I flinch when Addison taps me on the shoulder. “Lunch?”
My savior. “Yes.”
“Ethan?” Addison asks, leaning over the cubicle wall.
“Go on ahead.” He picks up his desk phone and wedges it between his ear and shoulder. “Careful with that one. She bites.”
* * *
For some baffling reason, the staff doesn’t observe an official Wednesday lunch alliteration.
“This seems like a grievous oversight,” I say, as I wait in line with Addison and C
.J. at the pita place down the street. We got here at 11:50 and still have fifteen people ahead of us. The line snakes through the room of tables and out the doors to the sidewalk. Better be a damn good pita.
“For a while there was a diner nearby that served chicken and waffles,” Addison says. He wears his sunglasses inside to block the bright glare of sunlight that skips off passing car windshields and cuts through the restaurant. And because they go with the outfit. “Then a brief campaign was made for adopting Wing Wednesday, but a salmonella outbreak had half the staff on the toilet for two days, so…”
“We’re about to eat.” C.J. grimaces and shoves Addison’s shoulder. “Is Ethan still at the office?”
“He had some calls to make,” I say, and turn away from an aspiring hedge fund type with a date rapist smile waiting for his order. “Why, should we see if he wants us to bring back something?”
“Don’t do it.” C.J. shakes her head.
For someone who takes senators and pundits to task with the pitiless wit of a George Carlin and Samantha Bee love child, she’s more approachable than I expected. And shorter. But then I had envisioned Serena Williams with a tape recorder and pencils in her hair.
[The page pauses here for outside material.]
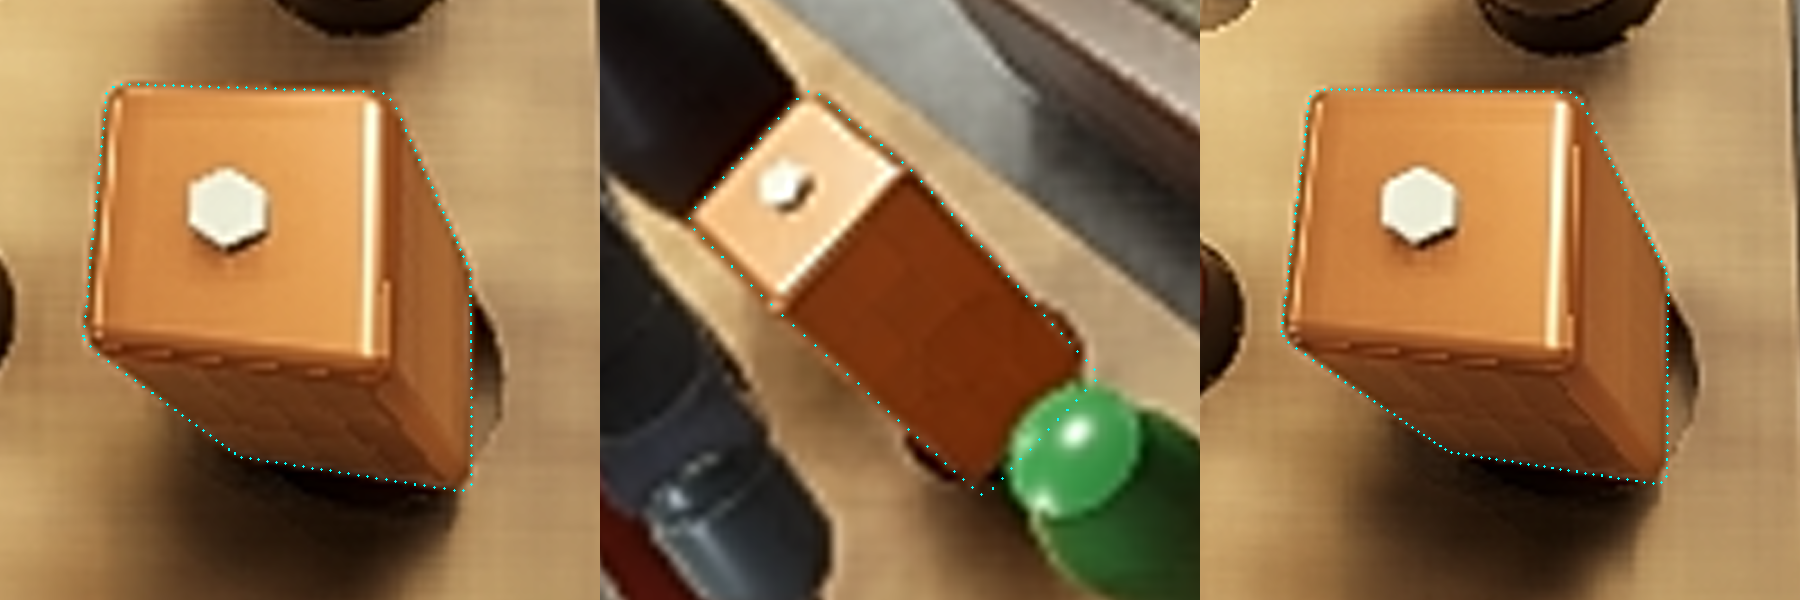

“What, does he stiff you on the check?”
Addison takes off his sunglasses and looks at C.J. as if trying to parse out how best to phrase a response. “Ethan tends to be very popular with new girls. Usually interns,” he qualifies, like I might take offense otherwise. “Before you know it, they’re picking up his lunch orders, spending their weekends fact-checking his manuscripts, and devoting three weeks buried in the city hall archives of some tiny municipality in West Virginia.”
“Oh, wow, yeah,” C.J. says, taking a few steps forward as the line inches closer to the register. “I forgot about…”
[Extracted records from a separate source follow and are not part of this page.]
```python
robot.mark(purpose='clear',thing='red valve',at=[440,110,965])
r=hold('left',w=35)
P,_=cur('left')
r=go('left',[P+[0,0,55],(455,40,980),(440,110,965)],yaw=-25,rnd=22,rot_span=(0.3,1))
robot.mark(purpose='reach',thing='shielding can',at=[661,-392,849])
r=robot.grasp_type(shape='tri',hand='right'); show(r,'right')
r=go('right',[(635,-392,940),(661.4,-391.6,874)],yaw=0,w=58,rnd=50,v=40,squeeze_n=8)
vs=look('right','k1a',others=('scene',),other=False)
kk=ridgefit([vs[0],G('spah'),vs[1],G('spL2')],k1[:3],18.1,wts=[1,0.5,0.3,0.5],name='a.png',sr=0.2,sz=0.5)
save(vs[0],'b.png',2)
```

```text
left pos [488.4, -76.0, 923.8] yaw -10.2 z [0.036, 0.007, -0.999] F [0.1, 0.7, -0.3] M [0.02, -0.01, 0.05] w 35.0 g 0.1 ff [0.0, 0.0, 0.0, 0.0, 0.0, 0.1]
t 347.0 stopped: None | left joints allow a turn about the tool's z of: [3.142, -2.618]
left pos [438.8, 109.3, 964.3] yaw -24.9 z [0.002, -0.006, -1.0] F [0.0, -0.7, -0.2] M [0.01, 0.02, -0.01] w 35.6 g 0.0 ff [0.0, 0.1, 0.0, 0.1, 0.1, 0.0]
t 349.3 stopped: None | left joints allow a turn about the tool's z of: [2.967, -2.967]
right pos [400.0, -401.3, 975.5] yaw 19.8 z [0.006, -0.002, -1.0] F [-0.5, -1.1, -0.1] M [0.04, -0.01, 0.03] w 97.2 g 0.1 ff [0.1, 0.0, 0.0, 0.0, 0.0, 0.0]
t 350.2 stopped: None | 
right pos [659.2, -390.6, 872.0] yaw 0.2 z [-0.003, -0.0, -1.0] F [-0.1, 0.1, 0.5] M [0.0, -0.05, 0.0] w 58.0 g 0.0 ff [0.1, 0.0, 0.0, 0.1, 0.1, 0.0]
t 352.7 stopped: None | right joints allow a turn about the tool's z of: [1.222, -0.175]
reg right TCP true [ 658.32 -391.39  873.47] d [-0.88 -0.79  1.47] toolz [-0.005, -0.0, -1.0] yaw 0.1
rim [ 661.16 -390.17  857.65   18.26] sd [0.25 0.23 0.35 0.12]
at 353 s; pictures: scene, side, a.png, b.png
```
“Brandy? Brittany?” Addison shrugs. “Something like that. She was never seen or heard from again.”
“Is that what happened to Vee?”
A pause. C.J. and Addison stare at me like I just farted at a funeral.
“Persona non grata, sweetheart.” Flippant, almost joking. Even I recognize Vee is a sore subject Addison would rather hurry past. “Let’s call it creative differences.”